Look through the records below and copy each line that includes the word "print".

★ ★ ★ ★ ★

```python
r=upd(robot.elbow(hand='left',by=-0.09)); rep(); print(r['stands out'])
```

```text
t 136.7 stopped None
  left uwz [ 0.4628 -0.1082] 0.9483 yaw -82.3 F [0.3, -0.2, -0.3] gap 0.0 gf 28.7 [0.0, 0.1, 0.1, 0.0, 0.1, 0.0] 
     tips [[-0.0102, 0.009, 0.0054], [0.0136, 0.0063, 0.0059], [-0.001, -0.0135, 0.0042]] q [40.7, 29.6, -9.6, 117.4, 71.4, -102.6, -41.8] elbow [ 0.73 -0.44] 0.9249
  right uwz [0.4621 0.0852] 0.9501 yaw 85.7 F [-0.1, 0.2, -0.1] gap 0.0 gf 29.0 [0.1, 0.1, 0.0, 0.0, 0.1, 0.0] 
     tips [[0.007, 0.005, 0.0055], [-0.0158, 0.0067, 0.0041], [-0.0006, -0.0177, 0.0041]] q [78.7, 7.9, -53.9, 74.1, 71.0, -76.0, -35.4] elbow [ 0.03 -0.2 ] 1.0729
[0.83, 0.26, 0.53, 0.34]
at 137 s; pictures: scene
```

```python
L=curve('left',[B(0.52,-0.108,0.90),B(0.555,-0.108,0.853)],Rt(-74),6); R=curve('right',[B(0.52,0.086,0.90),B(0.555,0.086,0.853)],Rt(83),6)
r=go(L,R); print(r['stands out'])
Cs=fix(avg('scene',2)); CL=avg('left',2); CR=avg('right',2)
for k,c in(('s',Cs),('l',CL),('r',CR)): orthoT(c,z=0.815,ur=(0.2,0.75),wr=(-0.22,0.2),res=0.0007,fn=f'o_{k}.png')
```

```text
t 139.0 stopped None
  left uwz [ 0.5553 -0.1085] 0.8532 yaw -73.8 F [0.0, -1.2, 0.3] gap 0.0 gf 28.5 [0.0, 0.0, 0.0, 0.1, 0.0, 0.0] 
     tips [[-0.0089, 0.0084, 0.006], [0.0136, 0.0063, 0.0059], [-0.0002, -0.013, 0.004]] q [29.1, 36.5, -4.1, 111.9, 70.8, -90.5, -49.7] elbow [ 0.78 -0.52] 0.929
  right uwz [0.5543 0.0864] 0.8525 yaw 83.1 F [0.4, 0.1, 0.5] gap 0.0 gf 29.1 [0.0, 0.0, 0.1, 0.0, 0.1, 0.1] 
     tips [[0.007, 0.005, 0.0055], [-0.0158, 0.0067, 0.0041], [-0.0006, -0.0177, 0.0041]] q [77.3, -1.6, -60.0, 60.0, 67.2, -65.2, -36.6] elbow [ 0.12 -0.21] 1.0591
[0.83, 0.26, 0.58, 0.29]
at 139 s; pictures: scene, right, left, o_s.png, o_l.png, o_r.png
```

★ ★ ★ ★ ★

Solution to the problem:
r=upd(robot.elbow(hand='left',by=-0.09)); rep(); print(r['stands out'])
r=go(L,R); print(r['stands out'])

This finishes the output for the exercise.